Prefer your serves on the savoury side? The Gibson, with its onion garnish, offers an appealing alternative to the traditional Martini. Here’s everything you need to know about this unusual drink’s history.

Typically, questions about Martini garnishes propose a false binary: do you want a lemon twist, or do you want an olive? It’s a formulation as limiting as the great lemon-or-lime-in-your-G&T debate, and it precludes one of our favourite riffs on the Martini: the Gibson.

Many romantically attribute the Gibson to Charles Dana Gibson, a graphic artist whose illustrated “Gibson girls”—recognizable for their abundant coiffures and air of hauteur—were popular at the turn of the 20th century. Gibson supposedly requested a new-and-improved version of the Martini while visiting a private social club in Manhattan, to which bartender Charley Connolly rather humorously responded by dropping in a cocktail onion.

That said, this story is probably apocryphal, as are the Gibson’s other outlandish origin myths. When the first published reference to the gin cocktail appeared in William Boothby’s 1908 book, The World’s Drinks And How To Mix Them, the Gibson’s lack of bitters was what set it apart from the Martini (which was, back then, made with a dash or two)—not its garnish. In fact, the onion wasn’t popularly linked to the Gibson until several decades down the line.

For today’s drinkers, however, the Gibson is inextricable from its garnish, and that’s partially due to the cocktail’s pop-cultural cachet. It has featured prominently in classic movies ranging from North by Northwest to All About Eve, and also had a place in Mad Men’s cocktail lore. It’s a stylish serve, and one whose salty-sweet, piquant character imparts it with real complexity. That said, it’s also perfectly simple to whip up if you have guests coming round.

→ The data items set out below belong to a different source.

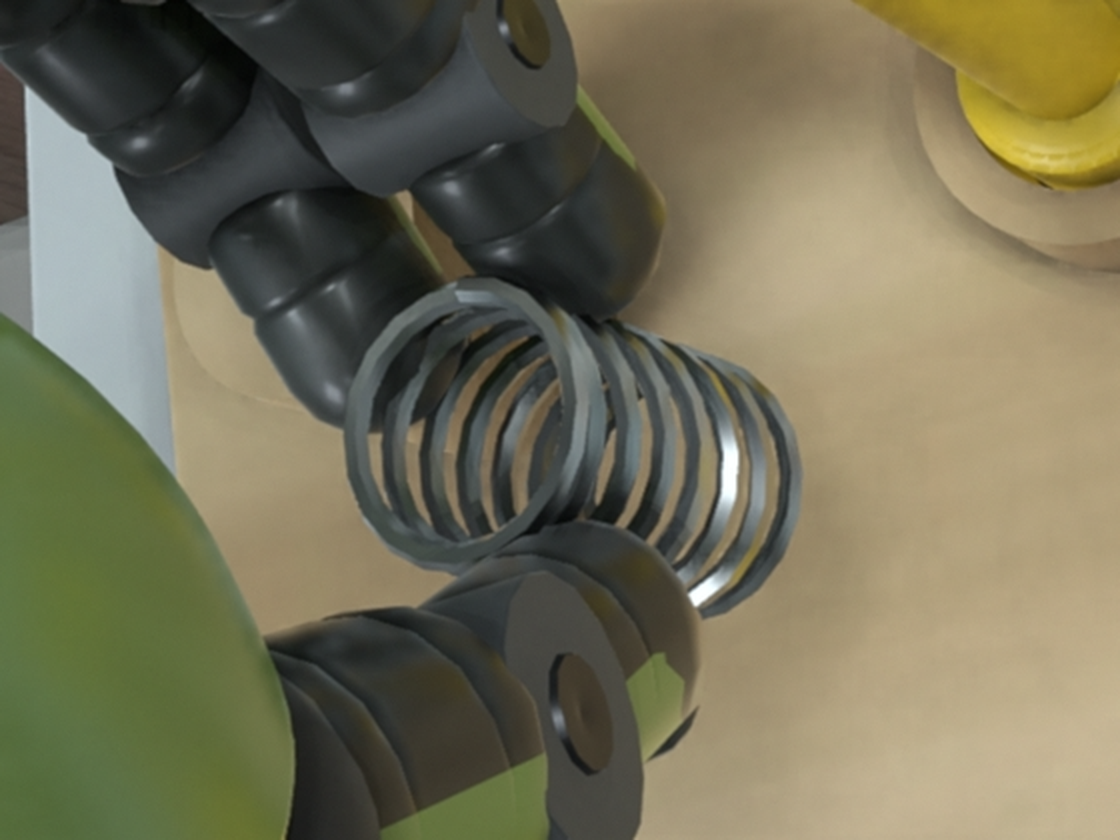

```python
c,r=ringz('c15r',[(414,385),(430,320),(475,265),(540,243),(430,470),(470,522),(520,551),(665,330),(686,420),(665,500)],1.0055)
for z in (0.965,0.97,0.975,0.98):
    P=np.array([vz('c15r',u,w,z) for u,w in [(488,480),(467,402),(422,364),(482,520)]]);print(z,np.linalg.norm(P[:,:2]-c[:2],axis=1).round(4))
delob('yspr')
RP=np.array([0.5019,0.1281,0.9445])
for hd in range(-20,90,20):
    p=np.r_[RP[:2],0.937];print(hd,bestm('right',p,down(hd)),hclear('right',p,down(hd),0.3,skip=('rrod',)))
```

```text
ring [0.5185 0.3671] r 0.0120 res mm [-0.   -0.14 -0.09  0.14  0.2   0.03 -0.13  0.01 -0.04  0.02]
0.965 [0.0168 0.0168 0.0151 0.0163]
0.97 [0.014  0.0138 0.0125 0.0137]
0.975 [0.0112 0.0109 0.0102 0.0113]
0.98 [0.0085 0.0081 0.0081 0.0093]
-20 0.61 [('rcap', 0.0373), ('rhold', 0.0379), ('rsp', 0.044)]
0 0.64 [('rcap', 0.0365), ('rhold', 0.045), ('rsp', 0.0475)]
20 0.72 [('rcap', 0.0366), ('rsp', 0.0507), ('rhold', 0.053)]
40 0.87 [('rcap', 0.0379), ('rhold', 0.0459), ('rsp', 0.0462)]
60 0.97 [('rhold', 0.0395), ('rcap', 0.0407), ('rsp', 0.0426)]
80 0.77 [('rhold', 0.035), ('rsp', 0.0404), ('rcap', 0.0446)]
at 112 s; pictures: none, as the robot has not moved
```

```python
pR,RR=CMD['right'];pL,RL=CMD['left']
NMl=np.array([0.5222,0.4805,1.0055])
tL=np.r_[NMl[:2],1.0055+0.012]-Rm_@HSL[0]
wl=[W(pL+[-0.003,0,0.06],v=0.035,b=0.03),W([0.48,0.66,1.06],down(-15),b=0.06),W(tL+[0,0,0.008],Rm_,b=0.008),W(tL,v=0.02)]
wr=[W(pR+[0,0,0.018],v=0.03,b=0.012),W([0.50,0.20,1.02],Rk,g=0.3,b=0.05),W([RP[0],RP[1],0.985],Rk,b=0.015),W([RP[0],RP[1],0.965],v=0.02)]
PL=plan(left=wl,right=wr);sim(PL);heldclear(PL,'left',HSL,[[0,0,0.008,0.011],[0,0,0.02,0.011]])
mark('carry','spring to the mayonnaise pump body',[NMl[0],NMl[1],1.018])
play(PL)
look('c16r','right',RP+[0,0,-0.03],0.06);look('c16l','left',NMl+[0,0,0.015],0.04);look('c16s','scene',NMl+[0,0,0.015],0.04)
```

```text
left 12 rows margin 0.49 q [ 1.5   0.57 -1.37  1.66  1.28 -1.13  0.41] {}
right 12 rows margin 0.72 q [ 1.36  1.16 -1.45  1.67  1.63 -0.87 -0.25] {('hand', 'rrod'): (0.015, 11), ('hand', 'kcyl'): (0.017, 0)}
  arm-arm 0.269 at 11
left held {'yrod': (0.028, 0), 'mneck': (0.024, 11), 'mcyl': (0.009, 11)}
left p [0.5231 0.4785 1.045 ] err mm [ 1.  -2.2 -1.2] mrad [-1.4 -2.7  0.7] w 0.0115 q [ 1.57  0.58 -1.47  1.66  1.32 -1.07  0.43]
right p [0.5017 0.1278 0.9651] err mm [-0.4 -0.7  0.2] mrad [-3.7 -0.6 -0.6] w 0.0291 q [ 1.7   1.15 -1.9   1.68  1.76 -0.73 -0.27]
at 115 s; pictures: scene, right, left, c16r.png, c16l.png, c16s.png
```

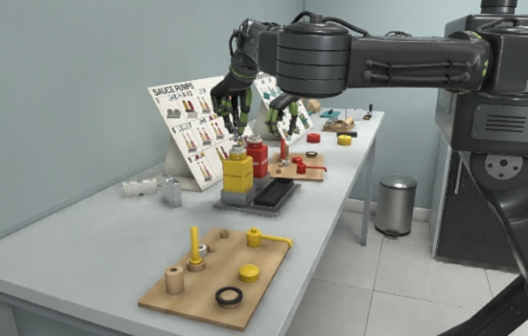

Wondering how to make a Gibson cocktail at home? Given that it requires just three ingredients, garnish included, the serve can be mastered by home bartenders of all experience levels. Find our favourite Gibson cocktail recipe below.

One final tip: instead of using pre-bought pickled cocktail onions, opt to make your own. Use whichever vinegar you please (from white-wine to sherry), add aromatics ranging from fresh herbs to chilies, and simply chill in the fridge until ready to use. The end result will be crunchier and more complex—and, if you fancy a Dirty Gibson (our proposed addition to the canon), you can add the merest dash of pickling liquid for an even more robust take on the classic.

The Gibson

50ml Sipsmith London Dry Gin

15ml dry vermouth

Pickled onion, to garnish

To an ice-filled mixing glass, add the gin and vermouth and stir well. Strain into a chilled Martini glass, and garnish with a pickled onion.